2023年3月22日 CATEGORY - 代表ブログ

皆さん、こんにちは。

かなり前(3年強にわたるコロナ禍を経た今、実際の時間よりもずっと大きな感覚の差を感じてしまいます)になりますが、田村耕太郎氏による「アジア・シフトのすすめ」という本をご紹介して、日本人の東南アジア観の危うさを確認しました。

著者は、その危うさを象徴するものとして、とある東南アジアの某国首脳のアドバイザーの以下の発言を取り上げていました。

「多くの日本人が『中国は東南アジアにひどいことをしているから、それに対抗するために日本と力を合わせよう』というが、これは三つの意味で間違っている。一つ。日本がもっとひどいことをしたことを東南アジアは覚えている。二つ。東南アジアには中華系が多く、中国人をひとくくりにして悪く言われるのが嫌い。三つ。東南アジアは、日本サイドにも中国サイドにも加担したくない。『東南アジアはどちらの側にもつかない。それが東南アジアの叡智だ。どこにも加担せずどことでも仲良くする。それが東南アジアの価値だ。』(一部修正)」

正直、この発言には目を覚まさせられる思いで、この言葉を紹介した著者の視点へのリスペクトが高まりました。

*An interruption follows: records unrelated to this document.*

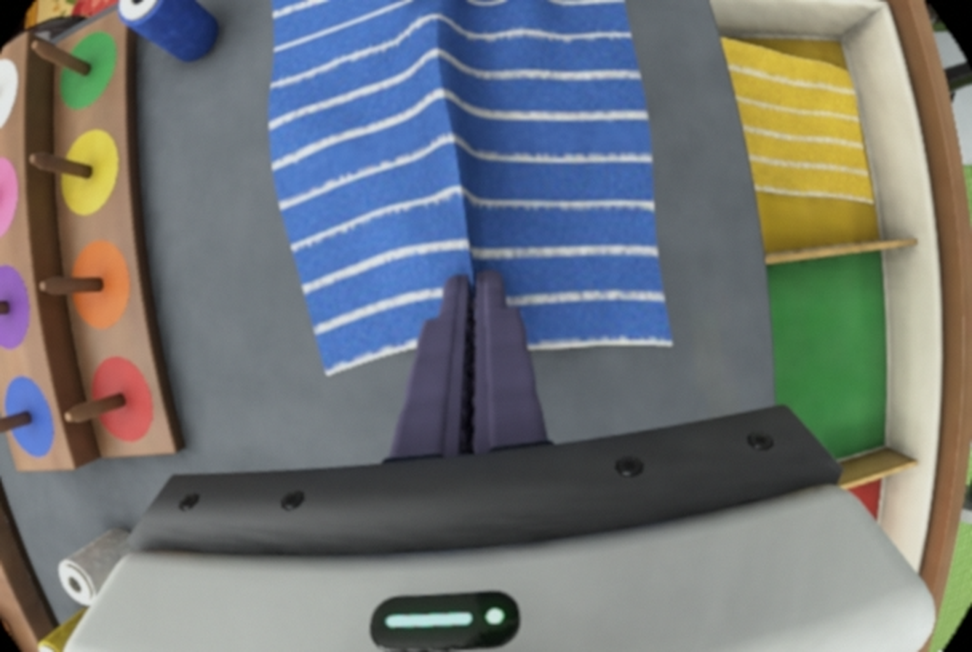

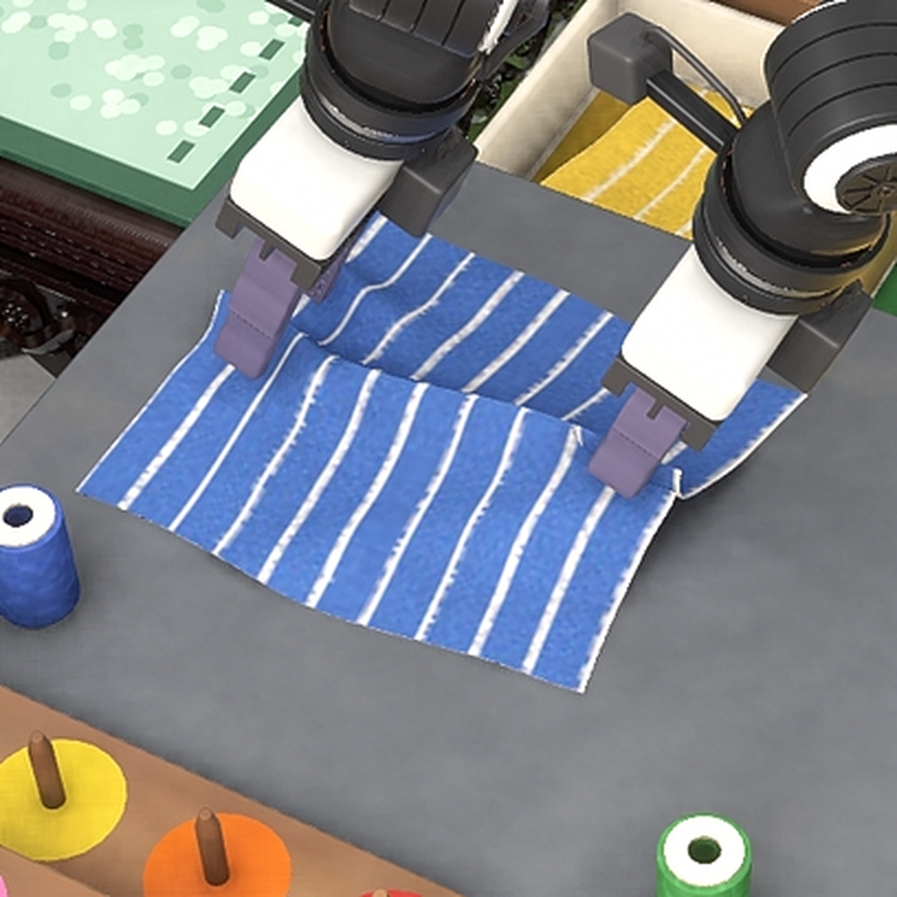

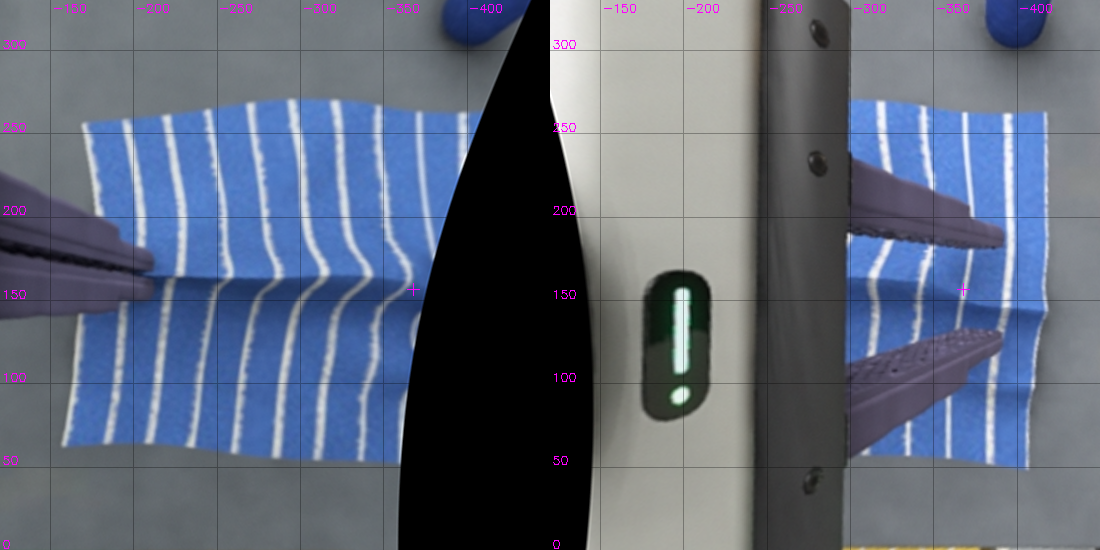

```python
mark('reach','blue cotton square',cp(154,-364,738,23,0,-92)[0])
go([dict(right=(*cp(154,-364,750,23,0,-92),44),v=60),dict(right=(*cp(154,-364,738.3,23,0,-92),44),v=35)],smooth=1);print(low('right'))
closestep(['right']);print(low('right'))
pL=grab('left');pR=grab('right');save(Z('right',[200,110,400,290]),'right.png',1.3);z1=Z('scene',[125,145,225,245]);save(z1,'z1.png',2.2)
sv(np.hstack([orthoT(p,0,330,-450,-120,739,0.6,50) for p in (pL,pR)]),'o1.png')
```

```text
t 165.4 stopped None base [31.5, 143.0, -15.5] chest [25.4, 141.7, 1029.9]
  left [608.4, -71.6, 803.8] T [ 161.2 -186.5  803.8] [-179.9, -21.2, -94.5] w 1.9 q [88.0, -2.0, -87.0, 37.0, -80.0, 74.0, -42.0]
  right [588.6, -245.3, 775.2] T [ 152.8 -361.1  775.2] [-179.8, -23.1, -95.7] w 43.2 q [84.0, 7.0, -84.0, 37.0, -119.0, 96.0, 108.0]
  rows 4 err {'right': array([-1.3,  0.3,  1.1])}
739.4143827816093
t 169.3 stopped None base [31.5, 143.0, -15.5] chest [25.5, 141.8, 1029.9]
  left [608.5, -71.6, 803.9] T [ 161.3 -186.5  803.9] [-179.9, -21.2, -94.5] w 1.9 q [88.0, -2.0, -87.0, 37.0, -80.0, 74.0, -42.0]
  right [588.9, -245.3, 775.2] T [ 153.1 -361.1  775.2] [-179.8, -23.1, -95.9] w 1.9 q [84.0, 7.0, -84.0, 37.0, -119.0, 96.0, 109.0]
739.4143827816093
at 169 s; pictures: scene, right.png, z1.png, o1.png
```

その田村耕太郎氏の新刊「地政学が最強の教養である」を読みましたのでご紹介します。

まず、本題に入る前にこのタイトル中の「地政学」という学問がどういったものであるか、特にこれと似た「国際関係学」との違いを中心に本書の言葉を引用しながら確認します。

「『地政学』とは価値判断をいったん横において、科学的観察によって、地理的な条件に着目し、国の行動を予測する学問であり、国際関係の背後にある中長期的な国の動きを読むアプローチである。それに対して『国際関係学』は、短期の国同士の動き(時のリーダーの性格や人事、経済情勢や世論など)に着目して国の動きを読むアプローチであることに違いがある。」

その意味でいうと、冒頭の多くの日本人の持つ東南アジア観は、実に「国際関係学」的なものであって、東南アジアの叡智は「地政学」的なものであるといえるような気がします。

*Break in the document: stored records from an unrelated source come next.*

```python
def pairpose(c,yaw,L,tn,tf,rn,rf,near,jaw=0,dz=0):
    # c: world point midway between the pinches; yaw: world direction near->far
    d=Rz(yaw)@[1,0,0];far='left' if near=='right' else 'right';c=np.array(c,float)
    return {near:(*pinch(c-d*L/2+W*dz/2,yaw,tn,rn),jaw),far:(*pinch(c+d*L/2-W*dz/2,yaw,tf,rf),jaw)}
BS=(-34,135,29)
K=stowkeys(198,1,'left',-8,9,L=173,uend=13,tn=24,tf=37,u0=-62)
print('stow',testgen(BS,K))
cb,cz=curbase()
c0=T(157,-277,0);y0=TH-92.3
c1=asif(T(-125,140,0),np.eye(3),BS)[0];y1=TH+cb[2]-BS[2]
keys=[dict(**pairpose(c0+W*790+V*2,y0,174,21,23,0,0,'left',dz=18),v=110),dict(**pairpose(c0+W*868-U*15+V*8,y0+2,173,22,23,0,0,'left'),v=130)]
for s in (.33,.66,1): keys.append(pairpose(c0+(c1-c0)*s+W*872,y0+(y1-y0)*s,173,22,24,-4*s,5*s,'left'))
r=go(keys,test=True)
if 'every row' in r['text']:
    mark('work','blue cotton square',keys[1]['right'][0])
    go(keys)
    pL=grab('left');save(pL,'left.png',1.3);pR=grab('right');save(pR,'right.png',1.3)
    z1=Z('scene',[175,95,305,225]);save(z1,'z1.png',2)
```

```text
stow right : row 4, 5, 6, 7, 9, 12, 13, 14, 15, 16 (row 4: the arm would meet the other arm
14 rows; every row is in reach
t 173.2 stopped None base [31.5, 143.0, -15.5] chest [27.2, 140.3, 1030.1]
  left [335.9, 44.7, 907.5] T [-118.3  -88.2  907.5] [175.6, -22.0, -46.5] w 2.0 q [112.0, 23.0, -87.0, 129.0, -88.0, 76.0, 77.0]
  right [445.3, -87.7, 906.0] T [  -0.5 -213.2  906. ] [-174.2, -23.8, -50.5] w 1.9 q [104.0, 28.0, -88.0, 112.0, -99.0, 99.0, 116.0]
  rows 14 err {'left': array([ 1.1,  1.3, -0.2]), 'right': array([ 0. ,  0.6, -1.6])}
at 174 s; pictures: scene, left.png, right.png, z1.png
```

つまり、本書における著者の主張は、「日本人は『価値判断をいったん横において中長期的に国の動きを読む』能力が欠けているということであり、日本人こそが、今『地政学』という学問を身に着ける必要があるということ」です。

本書によれば、地政学とはその名の通りの「政治学+地理学」を基本にしつつも、実際にはその二つに「経済学」「哲学」「歴史学」「宗教学」「文化人類学」のアプローチを加えた総合的な学問です。

このように、私たちがそれぞれ別々に分類される異なった「学問」だと考えているものを幅広く横断的に活用することによって、「世界をできるだけあるがままに理解すること」を目的とするのが「地政学」ということになります。

本書の中でも指摘がありましたが、このように考えてみると「地政学」の本質は「リベラルアーツ」であることに気が付きます。

リベラルアーツ(詳しくはかつてのブログ記事をご参照)とは、「自由でいること、自由になるためのスキル」です。

まさに、複雑で長期にわたって繰り広げられる国家同士の生き残り競争から「自由でいること」が国家の究極の目的であるわけですから、それを実現するための「ツール」ということから必然的にそうなりましょう。

その意味で、本書のタイトル「地政学が最強の教養である」はまさにその通りかもしれません。